Personal Cyanotype Assignment

 In education, we learn about scaffolding and the gradual release of responsibility from teacher to student: I do, we do, you do. So our large cyanotype murals that we did together came the personal cyanotype project. Each student had a 8 1/2 X 11 piece of treated fabric and was able to use negatives, blue prints, plants, stencils, doilies, and their own drawings on clear plastic. 







Once students arranged their composition on board in a dark (mostly dark) classroom, they moved everything to another board with treated fabric on it. Plexiglass was placed on top to hold everything together on a breezy spring afternoon. After sitting in the sun for 15 minutes the fabric was quickly brought back in and rinsed in a bath of cool water.

We used the shape of a house to frame most of the images in order to keep with the theme of buildings/ homes.






Tuesday, February 27, 2024

Cyanotype Murals Art Lesson

Since we're focused on the history of architecture, why not talk about the history of blue prints? Did you know that the reason blue prints were originally blue is because architects used the cyanotype process, which was a photography process used in the 19th century. 
When chemically treated paper or fabric are exposed to light and and then rinsed in cold water, they turn Prussian blue. Any parts that block the light remain white. Our Art Class community partner, Georgia College and State University Professor, Matt Forrest, explained the process and provided the supplies. We came up with the images, last week.
When we made our large 5 foot by 7 foot fabric murals, the water turned a light green as we moved the fabric around for a minute or so. The fabric turned blue almost immediately. Parts of my hands turned blue as well, and stayed that way for about a week, so I wore gloves the next time.

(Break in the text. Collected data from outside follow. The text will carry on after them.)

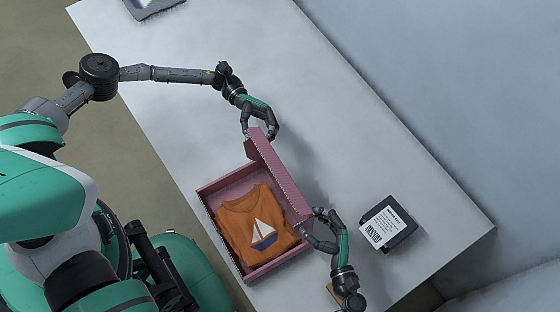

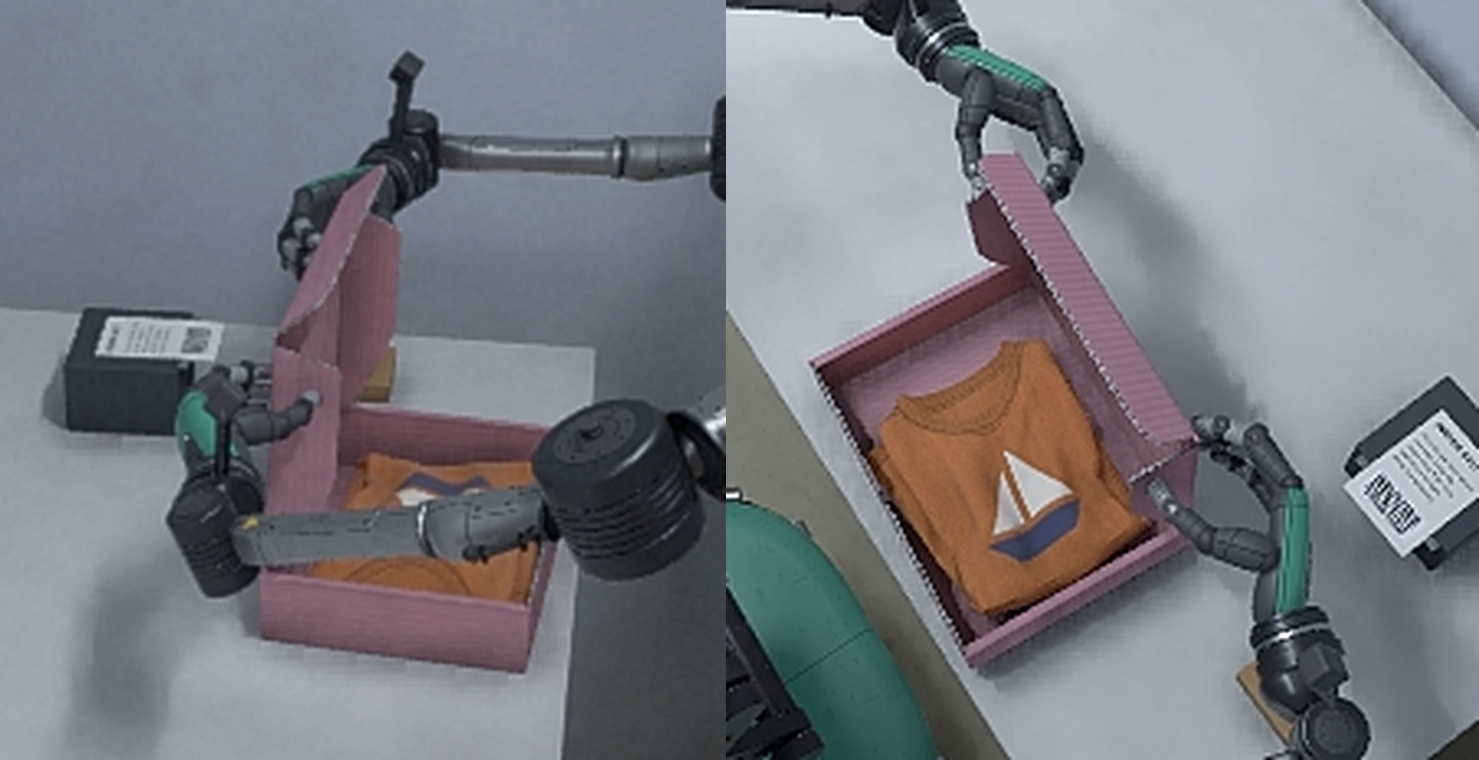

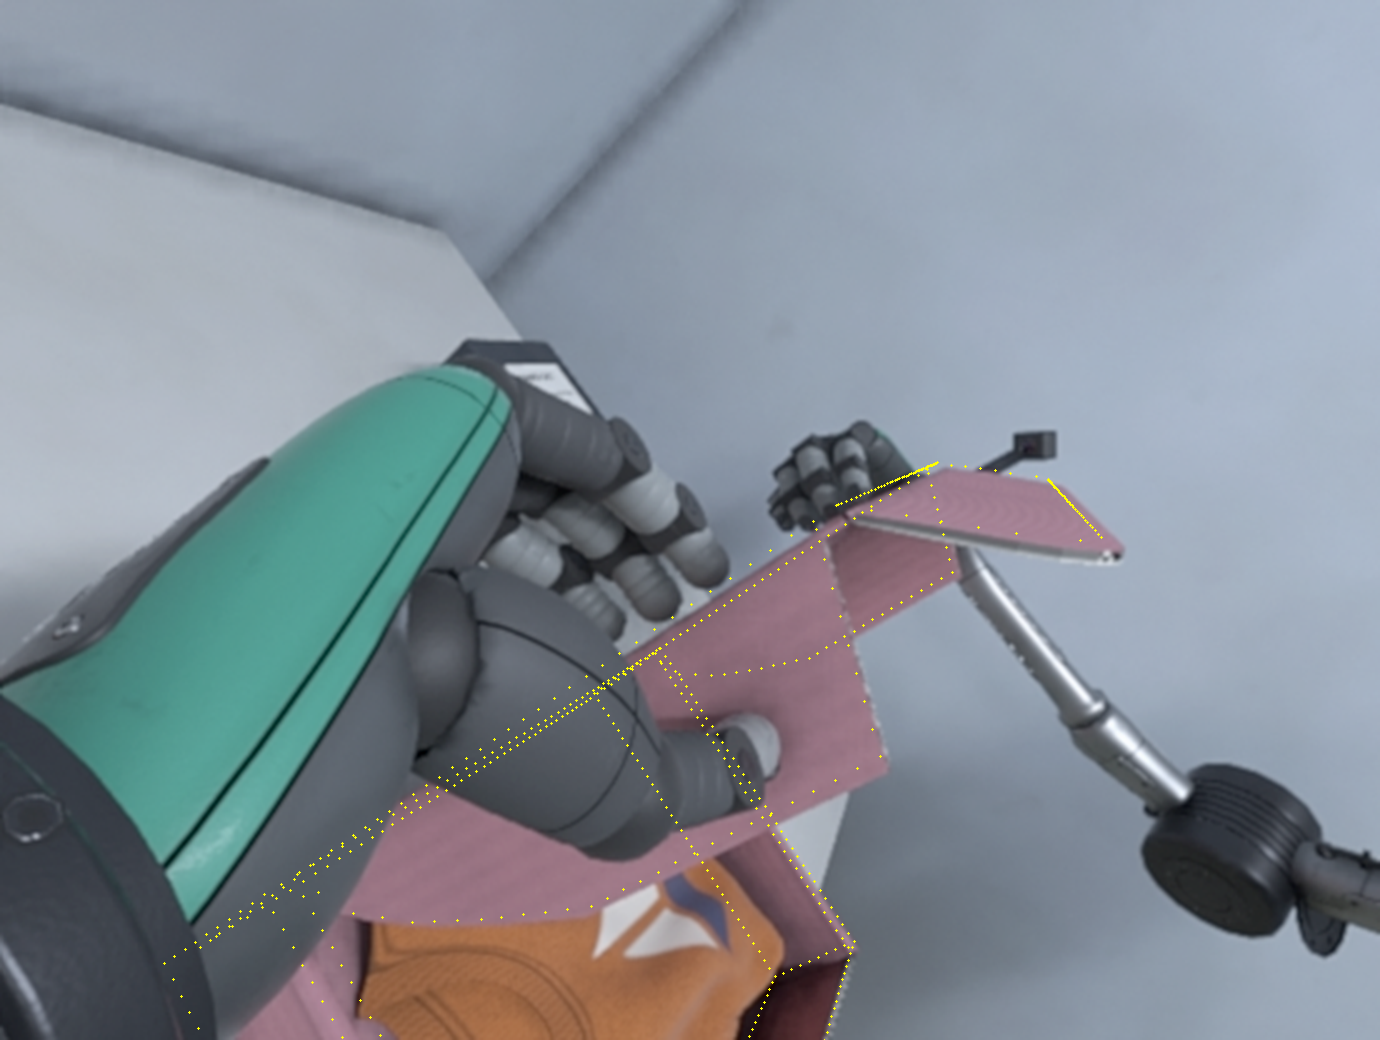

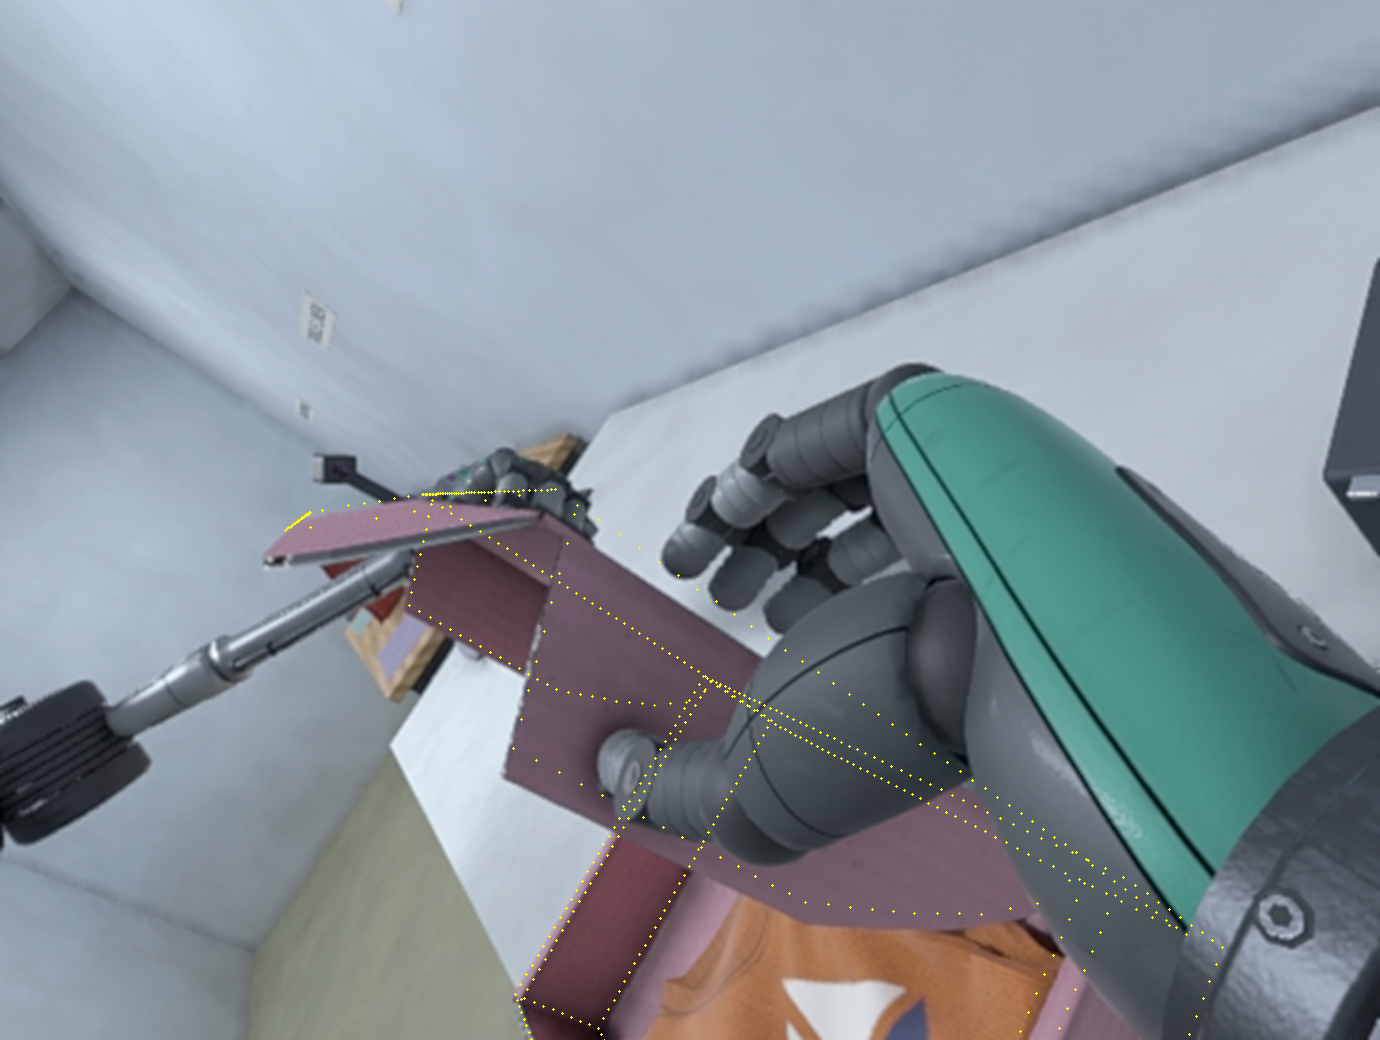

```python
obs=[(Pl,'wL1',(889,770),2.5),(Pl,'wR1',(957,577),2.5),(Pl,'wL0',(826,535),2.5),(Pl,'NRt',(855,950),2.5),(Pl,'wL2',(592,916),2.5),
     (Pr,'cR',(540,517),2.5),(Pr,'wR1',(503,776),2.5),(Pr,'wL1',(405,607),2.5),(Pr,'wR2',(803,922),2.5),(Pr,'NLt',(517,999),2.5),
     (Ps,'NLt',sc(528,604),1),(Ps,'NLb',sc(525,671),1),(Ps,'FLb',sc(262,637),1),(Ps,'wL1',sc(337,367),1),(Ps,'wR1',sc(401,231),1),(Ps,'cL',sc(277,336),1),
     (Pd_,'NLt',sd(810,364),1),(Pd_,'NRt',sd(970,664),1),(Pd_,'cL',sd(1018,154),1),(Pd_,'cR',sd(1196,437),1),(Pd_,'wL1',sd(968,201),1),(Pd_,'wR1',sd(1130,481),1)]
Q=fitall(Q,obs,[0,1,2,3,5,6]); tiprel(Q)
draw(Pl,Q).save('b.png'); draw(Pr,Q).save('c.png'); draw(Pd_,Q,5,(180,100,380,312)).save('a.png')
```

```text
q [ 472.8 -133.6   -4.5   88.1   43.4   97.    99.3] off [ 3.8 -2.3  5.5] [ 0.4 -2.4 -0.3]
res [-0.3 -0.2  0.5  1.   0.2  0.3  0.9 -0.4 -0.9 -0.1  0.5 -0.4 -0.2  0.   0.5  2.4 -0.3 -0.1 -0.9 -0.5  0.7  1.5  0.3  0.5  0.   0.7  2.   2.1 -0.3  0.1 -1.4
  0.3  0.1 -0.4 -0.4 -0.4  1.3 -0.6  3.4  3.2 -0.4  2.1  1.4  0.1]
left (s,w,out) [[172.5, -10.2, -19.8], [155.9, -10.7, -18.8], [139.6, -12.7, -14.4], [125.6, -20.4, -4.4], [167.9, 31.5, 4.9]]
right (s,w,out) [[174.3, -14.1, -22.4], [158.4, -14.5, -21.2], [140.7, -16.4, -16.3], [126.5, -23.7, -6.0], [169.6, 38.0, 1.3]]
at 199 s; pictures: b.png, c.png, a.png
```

Flat paper cut-outs, black sharpie drawings on clear plastic, blue prints and words printed onto old over-head projector sheets, photo negatives, rulers, metal hoops from old bar stools, and even a student provided the shapes and lines that became the finished art piece. It's really a chance to be creative and come up with an idea or theme to present with various objects and images. Because we've been focused on architecture, we used blue-prints from famous buildings around the world, with a silhouette of a couple of students, sitting on an I-beam, as though they were constructing the buildings. 
Another mural had a student in a prom gown surrounded by drawings of plant leaves from stencils, and real plant leaves, with the photo-image of a house cradled in her hand, as if she were making a home from the resources around her. A mix of Mother Earth and a domestic goddess. Holding up the wet 5 foot X 7 foot images and draping them over a brick wall to dry was such a rewarding moment.




Tuesday, February 20, 2024

Making Art History Accessible for the Blind (Architecture Unit)

 
My Monday art class slide presentations are shown on a large screen within arms length of each of my visually impaired student. Each image is described in detail for those with no vision. But a picture is worth a thousand words, which can take a long time to get through, and sometimes the words don't make sense without a reference point. What is a capitol on a column? What is a frieze in relationship to the pediment on an ancient Greek temple?


Even with lengthy descriptions, some students will be lost. To teach my architecture unit, I printed out examples of various columns and worksheets that showed the difference between the round, romanesque arches and the pointed, gothic arches.  Then I traced the illustrations with puffy paint for students to feel what I was talking about. I used empty paper-towel rolls to help students have a model of the three types of columns: doric, ionic, corinthian. Triglyphs are made tactile and large posters (like the one of Frank Lloyd Wright's Falling Waters) are traced with hot glue. Making tactile worksheets and models is part of the job of helping visually impaired students grasp visual concepts. Even if it is just for a single week's project, or a 10 question quiz, it's worth the effort.